S. Bernardo (1934)/Capítulo XVII
XVII
Casou-nos o padre Silvestre, na capella de S. Bernardo, diante do altar de S. Pedro.
Estavamos em fim de Janeiro. Os paus d'arco, floridos, salpicavam a mata de pontos amarellos; de manhã a serra cachimbava; o riacho, depois das ultimas trovoadas, cantava grosso, bancando rio, e a cascata em que se despenha, antes de entrar no açude, enfeitava-se de espuma.
Quando viu os arames da illuminação, o telephone, os moveis, varios trastes de metal, que Maria das Dores conservava areados, brilhando, d. Gloria confessou que a vida ali era supportavel.
— Eu não dizia ?
Offereci-lhe um quarto no lado esquerdo da casa, por detraz do escriptorio, com janella para o muro da igreja, vermelho. O muro está hoje esverdeado pelas aguas da chuva, mas naquelle tempo era novo e côr de carne crua. Eu e Magdalena ficámos no lado direito — e da nossa varanda avistavamos o algodoal, o prado, o descaroçador com a serraria e a estrada, que se torce contornando um morro.
— Vamos começar vida nova, hein? disse Magdalena alegremente.

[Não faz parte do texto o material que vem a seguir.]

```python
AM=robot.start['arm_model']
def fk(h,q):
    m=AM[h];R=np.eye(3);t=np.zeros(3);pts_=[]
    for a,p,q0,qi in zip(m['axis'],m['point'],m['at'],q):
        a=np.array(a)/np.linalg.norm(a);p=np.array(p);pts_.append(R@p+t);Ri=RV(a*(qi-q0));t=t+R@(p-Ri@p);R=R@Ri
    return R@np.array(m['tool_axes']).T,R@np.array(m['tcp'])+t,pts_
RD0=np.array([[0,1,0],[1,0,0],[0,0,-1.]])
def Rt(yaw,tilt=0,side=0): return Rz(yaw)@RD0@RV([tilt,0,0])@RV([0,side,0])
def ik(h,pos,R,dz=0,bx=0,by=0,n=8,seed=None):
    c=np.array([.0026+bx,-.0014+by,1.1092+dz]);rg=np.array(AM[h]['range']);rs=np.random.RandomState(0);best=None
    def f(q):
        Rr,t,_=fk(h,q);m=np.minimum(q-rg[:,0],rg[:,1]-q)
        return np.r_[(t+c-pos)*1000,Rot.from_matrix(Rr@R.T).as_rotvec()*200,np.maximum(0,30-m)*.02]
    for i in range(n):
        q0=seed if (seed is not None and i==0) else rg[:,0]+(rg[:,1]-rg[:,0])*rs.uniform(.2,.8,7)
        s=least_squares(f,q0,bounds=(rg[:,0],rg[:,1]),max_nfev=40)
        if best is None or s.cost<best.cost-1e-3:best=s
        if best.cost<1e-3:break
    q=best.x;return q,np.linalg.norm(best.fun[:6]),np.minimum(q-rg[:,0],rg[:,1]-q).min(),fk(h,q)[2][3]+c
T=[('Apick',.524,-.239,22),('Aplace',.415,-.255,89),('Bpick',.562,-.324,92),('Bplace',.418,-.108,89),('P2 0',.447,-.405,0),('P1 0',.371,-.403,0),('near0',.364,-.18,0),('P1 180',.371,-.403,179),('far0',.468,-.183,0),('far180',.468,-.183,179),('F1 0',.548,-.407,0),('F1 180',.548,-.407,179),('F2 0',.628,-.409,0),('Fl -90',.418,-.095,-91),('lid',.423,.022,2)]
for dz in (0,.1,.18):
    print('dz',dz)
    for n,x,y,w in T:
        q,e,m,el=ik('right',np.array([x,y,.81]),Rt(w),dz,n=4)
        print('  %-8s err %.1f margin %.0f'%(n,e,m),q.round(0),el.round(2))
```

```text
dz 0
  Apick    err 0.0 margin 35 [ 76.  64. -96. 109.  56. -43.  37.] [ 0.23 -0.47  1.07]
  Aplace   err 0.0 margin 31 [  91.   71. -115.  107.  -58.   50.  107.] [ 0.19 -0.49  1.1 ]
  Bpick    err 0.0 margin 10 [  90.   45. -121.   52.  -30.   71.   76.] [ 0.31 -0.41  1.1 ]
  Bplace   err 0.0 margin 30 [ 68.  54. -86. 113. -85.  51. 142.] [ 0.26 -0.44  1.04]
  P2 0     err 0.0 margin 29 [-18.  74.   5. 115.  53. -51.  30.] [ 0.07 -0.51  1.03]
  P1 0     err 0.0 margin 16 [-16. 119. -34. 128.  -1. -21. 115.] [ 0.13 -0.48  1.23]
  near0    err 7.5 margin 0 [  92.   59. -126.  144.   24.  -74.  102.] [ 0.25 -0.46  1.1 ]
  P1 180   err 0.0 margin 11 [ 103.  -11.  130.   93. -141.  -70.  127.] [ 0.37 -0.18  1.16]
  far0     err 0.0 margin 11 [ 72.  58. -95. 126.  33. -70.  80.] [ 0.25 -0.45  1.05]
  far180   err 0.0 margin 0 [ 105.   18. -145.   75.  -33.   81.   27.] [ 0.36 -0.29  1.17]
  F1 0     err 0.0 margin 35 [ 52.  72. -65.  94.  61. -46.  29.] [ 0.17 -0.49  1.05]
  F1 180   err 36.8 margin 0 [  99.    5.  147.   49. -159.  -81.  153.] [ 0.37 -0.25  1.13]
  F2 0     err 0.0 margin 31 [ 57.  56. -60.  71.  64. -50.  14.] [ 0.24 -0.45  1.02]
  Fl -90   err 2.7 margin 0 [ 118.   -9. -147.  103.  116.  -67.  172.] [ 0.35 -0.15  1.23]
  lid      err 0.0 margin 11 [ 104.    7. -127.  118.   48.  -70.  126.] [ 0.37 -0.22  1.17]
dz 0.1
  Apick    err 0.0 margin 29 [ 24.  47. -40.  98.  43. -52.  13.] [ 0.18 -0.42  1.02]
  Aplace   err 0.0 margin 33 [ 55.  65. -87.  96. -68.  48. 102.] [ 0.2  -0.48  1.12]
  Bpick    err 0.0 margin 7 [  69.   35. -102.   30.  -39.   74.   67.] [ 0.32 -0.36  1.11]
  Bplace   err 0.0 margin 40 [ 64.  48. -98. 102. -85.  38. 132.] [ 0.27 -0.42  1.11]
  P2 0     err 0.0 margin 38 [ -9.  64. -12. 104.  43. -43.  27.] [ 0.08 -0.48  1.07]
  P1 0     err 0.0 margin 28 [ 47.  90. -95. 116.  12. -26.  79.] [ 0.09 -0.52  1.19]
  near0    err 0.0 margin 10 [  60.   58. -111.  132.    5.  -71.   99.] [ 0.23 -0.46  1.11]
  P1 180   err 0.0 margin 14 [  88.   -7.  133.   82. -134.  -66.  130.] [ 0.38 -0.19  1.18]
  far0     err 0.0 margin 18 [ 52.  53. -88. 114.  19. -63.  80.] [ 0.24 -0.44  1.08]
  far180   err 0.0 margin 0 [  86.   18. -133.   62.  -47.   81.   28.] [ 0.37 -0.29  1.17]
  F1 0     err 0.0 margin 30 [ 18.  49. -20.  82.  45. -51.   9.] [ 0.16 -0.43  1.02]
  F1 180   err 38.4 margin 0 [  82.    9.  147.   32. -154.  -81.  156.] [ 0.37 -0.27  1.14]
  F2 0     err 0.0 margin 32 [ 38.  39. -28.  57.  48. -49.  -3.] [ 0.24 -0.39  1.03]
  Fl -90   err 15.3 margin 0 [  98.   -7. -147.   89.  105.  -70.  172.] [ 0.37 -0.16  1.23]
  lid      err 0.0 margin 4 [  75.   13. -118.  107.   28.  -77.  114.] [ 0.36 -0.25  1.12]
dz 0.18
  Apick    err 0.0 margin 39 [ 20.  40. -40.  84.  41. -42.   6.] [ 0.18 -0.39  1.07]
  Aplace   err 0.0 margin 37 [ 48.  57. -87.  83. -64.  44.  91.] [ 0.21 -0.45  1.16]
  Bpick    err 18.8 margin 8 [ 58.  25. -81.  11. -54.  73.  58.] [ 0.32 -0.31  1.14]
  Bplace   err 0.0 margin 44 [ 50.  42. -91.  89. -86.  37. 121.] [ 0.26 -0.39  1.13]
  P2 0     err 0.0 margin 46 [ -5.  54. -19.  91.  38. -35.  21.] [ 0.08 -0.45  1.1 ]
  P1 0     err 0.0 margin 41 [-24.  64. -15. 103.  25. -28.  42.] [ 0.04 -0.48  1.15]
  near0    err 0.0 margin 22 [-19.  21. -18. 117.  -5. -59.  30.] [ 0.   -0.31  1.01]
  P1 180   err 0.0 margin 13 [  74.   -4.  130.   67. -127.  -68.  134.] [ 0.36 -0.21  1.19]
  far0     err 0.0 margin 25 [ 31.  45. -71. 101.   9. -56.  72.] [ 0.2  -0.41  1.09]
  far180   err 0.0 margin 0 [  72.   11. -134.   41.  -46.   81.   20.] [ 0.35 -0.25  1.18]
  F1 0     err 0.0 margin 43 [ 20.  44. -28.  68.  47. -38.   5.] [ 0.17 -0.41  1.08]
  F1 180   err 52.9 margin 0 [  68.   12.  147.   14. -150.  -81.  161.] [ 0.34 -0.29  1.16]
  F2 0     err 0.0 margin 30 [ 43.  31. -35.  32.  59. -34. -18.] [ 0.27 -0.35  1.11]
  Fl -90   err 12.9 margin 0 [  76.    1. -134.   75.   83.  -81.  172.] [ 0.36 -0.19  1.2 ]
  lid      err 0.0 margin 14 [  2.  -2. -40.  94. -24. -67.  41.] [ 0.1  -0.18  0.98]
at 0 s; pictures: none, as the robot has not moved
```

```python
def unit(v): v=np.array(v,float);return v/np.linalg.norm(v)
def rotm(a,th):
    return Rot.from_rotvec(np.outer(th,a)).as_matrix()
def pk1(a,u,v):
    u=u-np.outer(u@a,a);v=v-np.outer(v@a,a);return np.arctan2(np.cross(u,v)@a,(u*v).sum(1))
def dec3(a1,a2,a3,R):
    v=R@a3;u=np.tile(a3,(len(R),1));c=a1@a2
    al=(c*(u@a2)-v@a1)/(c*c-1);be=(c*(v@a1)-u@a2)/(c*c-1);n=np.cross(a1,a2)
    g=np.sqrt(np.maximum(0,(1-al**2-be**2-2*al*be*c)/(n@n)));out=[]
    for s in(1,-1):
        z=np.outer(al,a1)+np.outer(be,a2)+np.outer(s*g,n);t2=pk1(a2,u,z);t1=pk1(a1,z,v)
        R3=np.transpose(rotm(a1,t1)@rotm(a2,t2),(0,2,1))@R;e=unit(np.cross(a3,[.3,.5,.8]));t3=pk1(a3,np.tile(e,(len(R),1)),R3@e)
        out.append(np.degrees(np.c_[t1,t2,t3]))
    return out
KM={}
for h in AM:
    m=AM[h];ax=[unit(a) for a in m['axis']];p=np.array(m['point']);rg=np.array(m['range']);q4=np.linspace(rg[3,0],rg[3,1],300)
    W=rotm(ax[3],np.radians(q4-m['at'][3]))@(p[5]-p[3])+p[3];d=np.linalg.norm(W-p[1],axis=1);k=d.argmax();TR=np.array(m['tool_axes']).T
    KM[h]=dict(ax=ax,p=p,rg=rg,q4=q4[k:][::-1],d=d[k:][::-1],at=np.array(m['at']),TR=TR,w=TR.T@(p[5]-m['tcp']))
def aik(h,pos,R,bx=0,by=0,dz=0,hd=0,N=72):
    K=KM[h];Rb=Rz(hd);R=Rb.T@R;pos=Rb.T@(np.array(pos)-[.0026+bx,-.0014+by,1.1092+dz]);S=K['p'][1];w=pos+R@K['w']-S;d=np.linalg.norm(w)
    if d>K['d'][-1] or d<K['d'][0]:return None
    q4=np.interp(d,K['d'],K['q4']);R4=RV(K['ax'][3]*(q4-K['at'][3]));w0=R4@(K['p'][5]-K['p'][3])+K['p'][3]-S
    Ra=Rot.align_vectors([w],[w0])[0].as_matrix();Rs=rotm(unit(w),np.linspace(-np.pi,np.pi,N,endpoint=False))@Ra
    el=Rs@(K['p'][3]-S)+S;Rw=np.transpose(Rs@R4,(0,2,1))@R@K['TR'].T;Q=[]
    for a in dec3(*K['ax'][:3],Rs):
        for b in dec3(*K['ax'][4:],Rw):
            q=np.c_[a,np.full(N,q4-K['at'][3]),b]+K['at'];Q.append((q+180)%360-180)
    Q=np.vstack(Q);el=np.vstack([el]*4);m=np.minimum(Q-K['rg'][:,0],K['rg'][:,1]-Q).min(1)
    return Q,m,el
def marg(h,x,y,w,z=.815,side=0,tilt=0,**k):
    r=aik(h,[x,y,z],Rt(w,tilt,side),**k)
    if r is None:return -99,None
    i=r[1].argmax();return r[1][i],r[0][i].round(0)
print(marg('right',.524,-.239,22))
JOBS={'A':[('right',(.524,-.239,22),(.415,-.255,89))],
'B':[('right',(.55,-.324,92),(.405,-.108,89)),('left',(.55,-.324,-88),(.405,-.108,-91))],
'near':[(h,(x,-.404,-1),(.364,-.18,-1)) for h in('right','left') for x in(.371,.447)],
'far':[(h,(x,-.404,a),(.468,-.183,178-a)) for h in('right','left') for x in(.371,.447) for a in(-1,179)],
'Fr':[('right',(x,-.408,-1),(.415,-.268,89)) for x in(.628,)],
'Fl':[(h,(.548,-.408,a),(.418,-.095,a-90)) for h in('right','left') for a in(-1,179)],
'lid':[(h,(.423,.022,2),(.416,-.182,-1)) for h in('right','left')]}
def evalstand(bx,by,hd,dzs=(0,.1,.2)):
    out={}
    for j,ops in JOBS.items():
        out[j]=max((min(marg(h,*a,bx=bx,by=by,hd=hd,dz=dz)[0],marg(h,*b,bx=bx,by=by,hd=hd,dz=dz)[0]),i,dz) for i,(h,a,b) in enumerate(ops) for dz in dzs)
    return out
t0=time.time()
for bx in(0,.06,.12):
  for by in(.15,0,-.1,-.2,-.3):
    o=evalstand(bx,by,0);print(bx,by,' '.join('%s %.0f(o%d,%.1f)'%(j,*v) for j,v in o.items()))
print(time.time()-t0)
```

Desde então comecei a fazer nella algumas descobertas que me surprehenderam. Como se sabe, eu me havia contentado com o rosto e com algumas informações ligeiras.
Tive, durante uma semana, o cuidado de procurar afinar a minha syntaxe pela della, mas não consegui evitar numerosos solecismos. Mudei de rumo. Tolice. Magdalena não se incommodava com essas coisas. Imaginei-a uma boneca da escola normal. Engano.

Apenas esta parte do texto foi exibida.